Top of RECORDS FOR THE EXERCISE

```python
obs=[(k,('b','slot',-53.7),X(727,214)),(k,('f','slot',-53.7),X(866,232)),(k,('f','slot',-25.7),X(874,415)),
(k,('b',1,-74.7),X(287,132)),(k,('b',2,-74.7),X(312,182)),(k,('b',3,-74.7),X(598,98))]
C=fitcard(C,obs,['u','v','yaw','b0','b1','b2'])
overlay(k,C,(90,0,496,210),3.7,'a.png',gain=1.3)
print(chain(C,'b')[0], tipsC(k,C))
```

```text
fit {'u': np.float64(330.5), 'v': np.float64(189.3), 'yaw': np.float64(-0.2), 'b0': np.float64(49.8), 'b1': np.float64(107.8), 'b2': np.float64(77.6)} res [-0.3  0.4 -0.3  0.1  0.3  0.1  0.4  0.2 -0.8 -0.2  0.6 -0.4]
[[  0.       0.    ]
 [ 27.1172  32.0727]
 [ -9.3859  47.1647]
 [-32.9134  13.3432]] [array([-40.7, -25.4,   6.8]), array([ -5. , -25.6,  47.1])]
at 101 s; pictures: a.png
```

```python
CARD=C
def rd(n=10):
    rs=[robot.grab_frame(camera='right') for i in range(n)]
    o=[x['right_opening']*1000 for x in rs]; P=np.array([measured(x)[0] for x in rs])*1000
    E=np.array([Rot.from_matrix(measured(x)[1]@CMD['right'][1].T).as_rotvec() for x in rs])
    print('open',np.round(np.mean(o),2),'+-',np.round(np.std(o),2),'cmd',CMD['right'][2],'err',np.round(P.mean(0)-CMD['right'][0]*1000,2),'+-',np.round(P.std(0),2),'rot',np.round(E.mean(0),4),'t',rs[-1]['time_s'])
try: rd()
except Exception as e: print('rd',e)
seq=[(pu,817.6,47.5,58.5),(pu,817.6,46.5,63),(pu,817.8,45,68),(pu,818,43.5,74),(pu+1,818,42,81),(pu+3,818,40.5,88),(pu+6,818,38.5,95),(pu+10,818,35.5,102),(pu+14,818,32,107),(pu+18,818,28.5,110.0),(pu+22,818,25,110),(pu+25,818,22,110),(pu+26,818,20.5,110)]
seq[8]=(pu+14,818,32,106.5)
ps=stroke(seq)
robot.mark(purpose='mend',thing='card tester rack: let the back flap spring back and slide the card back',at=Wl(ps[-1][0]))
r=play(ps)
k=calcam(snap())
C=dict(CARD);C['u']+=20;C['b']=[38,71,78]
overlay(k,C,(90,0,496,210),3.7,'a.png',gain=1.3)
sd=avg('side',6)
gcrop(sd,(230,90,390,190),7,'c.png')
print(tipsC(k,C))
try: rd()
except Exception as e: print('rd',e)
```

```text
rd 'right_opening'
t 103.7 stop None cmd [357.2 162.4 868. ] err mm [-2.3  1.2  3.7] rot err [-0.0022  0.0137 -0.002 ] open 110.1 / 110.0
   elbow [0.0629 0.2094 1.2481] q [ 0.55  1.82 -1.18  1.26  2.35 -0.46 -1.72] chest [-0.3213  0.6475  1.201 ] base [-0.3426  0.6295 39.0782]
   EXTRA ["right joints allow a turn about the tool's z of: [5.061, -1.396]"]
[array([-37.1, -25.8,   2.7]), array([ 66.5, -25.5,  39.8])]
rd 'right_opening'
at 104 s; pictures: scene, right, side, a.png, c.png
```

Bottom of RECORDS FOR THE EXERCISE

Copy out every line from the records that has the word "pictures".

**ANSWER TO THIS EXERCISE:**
at 101 s; pictures: a.png
at 104 s; pictures: scene, right, side, a.png, c.png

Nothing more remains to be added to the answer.